It would be surprising if we saw listings of wood and coal in a modern inventory. However, at the time of the Wills and Inventories from 1547 to 1650, keeping warm and cooking were high priority challenges. Nine inventories listed fuel, rarely by itself and often combined with peat and manure in the valuation, suggesting that peat was not the only fuel and wood played an important role as well.


The recommended month to lay in wood was May.  In 1534, Fitzherbert observed: “For than the waye is lyke to be fayre and drye, and the days longe, and that tyme the husbande hath leeste to doo in husbandry”. However he also suggested that trees should be lopped in winter so that “thy beastes maye eat the brouse, and the mosse of the bowes”.

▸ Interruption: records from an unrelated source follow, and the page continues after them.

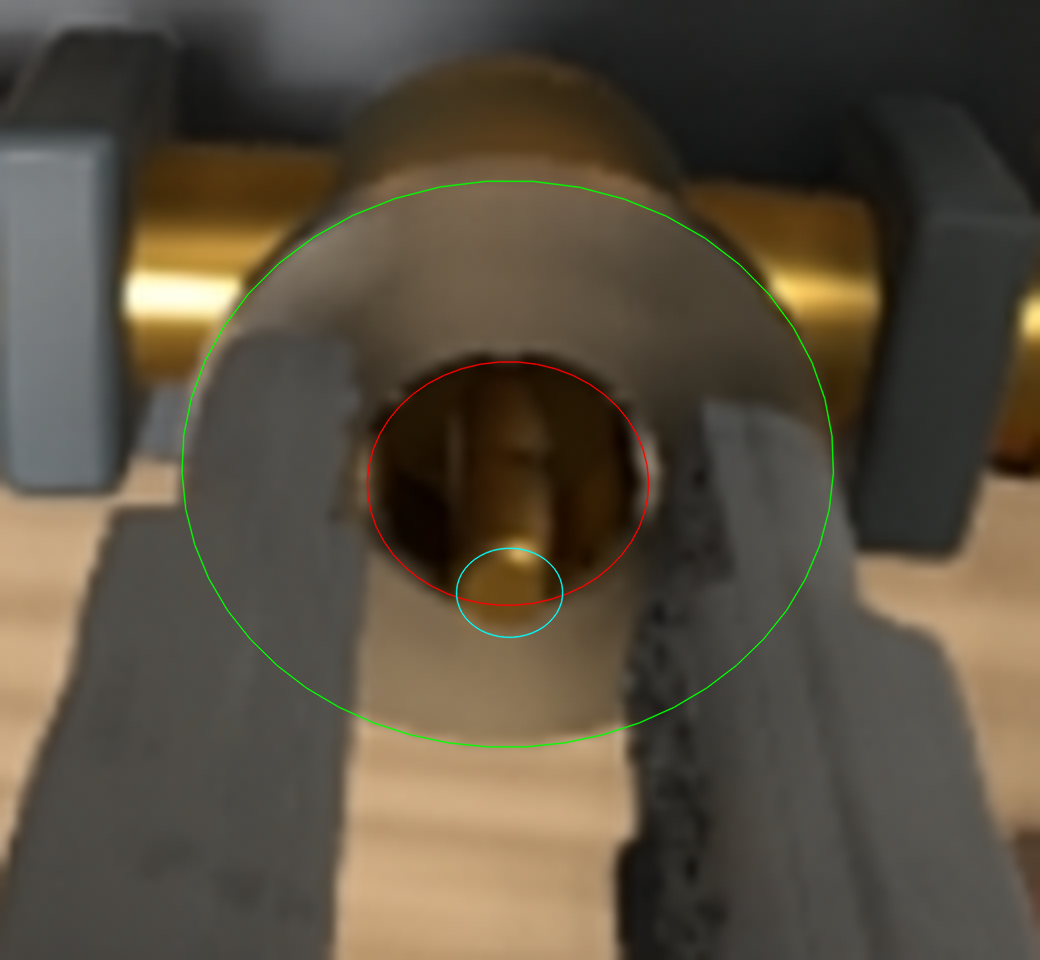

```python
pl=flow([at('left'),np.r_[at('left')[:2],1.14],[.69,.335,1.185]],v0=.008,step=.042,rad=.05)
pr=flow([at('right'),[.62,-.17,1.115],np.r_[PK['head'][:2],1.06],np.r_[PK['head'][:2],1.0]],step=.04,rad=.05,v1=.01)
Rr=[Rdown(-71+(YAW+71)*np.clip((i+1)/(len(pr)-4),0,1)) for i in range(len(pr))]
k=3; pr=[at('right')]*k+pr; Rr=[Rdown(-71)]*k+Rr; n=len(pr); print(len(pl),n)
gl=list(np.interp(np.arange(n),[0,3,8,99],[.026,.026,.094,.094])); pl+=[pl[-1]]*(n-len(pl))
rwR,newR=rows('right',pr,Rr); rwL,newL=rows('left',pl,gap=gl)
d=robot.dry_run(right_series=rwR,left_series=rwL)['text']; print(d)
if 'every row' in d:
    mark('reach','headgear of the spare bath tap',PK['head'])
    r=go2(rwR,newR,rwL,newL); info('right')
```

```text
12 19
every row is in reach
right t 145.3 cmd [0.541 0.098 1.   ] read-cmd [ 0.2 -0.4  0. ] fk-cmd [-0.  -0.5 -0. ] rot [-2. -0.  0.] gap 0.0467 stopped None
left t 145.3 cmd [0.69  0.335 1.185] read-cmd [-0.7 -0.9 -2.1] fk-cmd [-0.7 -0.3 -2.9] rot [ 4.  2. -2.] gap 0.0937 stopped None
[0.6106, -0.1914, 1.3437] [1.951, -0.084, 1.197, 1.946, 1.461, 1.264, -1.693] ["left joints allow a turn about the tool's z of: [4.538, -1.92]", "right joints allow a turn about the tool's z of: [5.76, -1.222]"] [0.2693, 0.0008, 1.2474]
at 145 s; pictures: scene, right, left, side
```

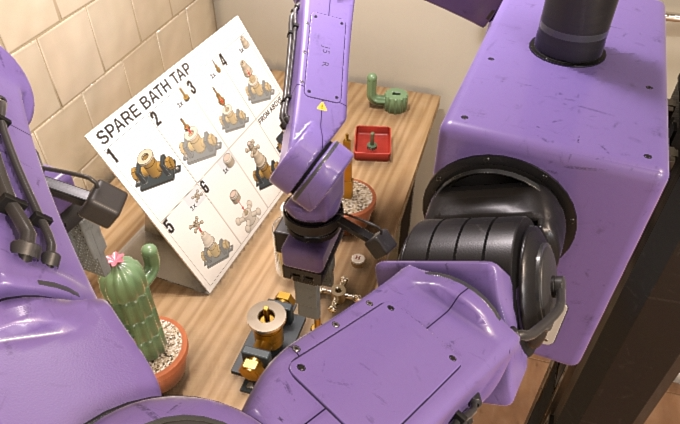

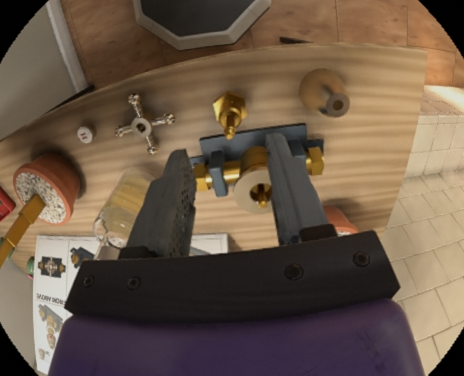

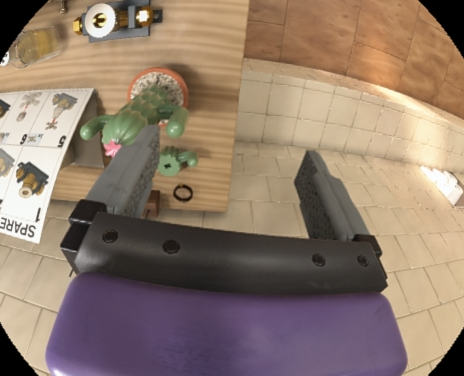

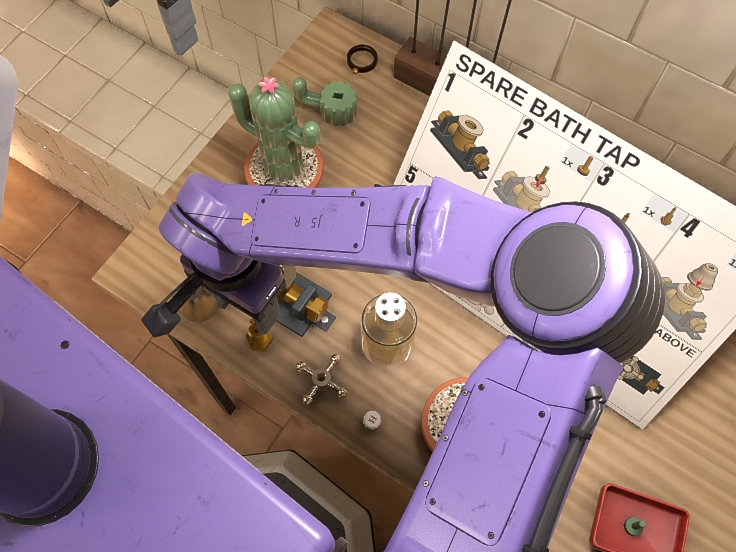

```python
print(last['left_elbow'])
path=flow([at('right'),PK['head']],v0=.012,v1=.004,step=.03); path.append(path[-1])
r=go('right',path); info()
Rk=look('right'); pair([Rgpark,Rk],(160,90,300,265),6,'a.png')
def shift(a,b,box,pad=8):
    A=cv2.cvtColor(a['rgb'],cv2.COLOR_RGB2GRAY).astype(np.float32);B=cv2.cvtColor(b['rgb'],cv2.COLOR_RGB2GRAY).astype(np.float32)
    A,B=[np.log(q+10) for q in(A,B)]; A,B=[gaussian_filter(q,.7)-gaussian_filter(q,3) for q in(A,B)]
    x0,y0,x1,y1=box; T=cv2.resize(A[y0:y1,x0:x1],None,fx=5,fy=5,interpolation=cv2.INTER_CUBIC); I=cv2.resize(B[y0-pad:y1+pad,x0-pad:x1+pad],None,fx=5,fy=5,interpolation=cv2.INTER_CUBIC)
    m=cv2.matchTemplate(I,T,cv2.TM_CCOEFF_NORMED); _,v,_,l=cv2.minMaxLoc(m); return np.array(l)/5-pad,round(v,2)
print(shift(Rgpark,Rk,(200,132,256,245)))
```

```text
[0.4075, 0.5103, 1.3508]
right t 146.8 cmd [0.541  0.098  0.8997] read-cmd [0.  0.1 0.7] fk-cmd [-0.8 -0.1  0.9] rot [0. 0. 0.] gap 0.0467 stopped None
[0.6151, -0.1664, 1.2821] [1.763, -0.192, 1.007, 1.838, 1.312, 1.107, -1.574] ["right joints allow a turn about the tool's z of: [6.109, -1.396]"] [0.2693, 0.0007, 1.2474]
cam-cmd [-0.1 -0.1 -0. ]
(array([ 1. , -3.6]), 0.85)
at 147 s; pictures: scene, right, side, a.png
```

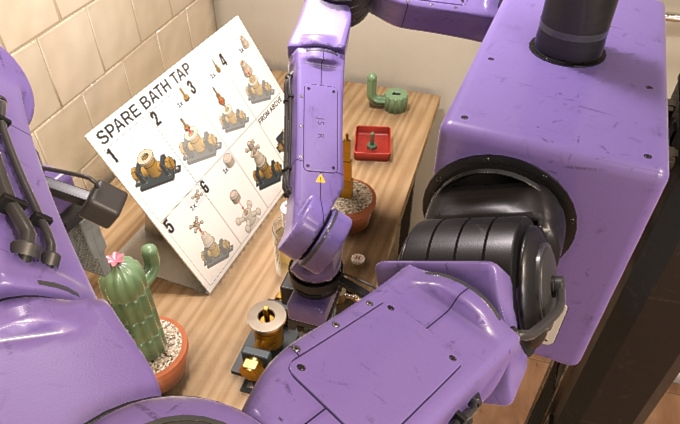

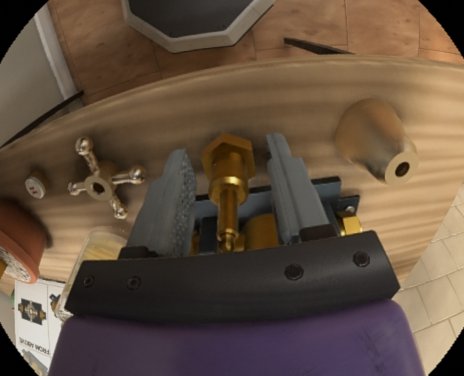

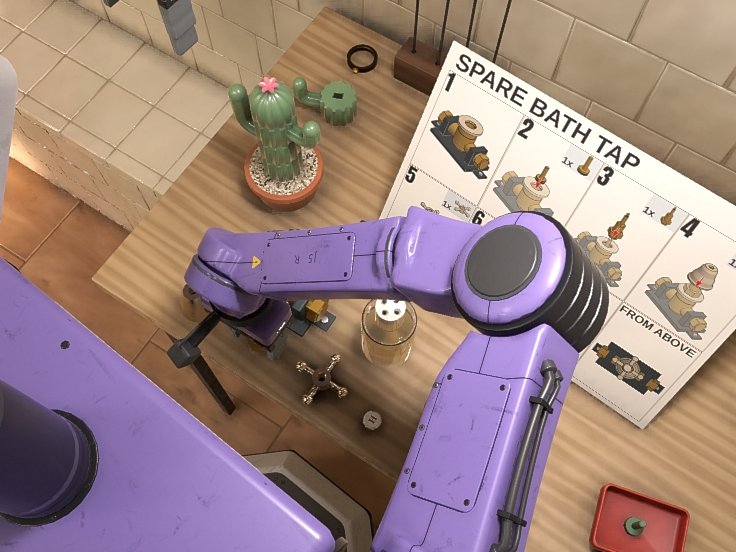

Two listed coal. Coal was collected where it was found on the surface; just beyond the Hope Valley it was plentiful. At this time, primitive chimneys meant that coal burned poorly, producing dangerous fumes.


Peat was an essential fuel at this period of intense cold and was extracted and burned in huge quantities. In the fourteenth century, 34 million cubic metres were cut in the South Pennines. The amount burned by a household was between 5,000 and 12,000 turves per year and a peat stack could be as big as the cottage that would consume it. The calorific value of peat was one sixth of that of coal. Peat cutting was undertaken in a farm’s enclosed area, or hey, on the moorland above the cultivated part of the farmstead and pastures, or, for some farms, in unenclosed areas. The peat cuts and sledways are still visible in the landscape.


For an area that traditionally used peat for fuel, therefore, it is surprising that only 4 had it listed in their inventories. However, there were a further 4 with peat spades and 2 with peat carts. Only one sled was mentioned.


Porter, in 1923, wrote about the ‘Crookstone Peat and Stone Pits’ charity in Hope. Founded in 1691, it was based on land bounded by Henry Balguy’s: “The part of Crooksden is 160 statute acres besides 8 acres for slate and 40 acres for free stone and peats.” In 1711, “the tenants and freeholders of Hope aforesaid have liberty to dig get and carry away peats to burn in their houses in Hope aforesaid.”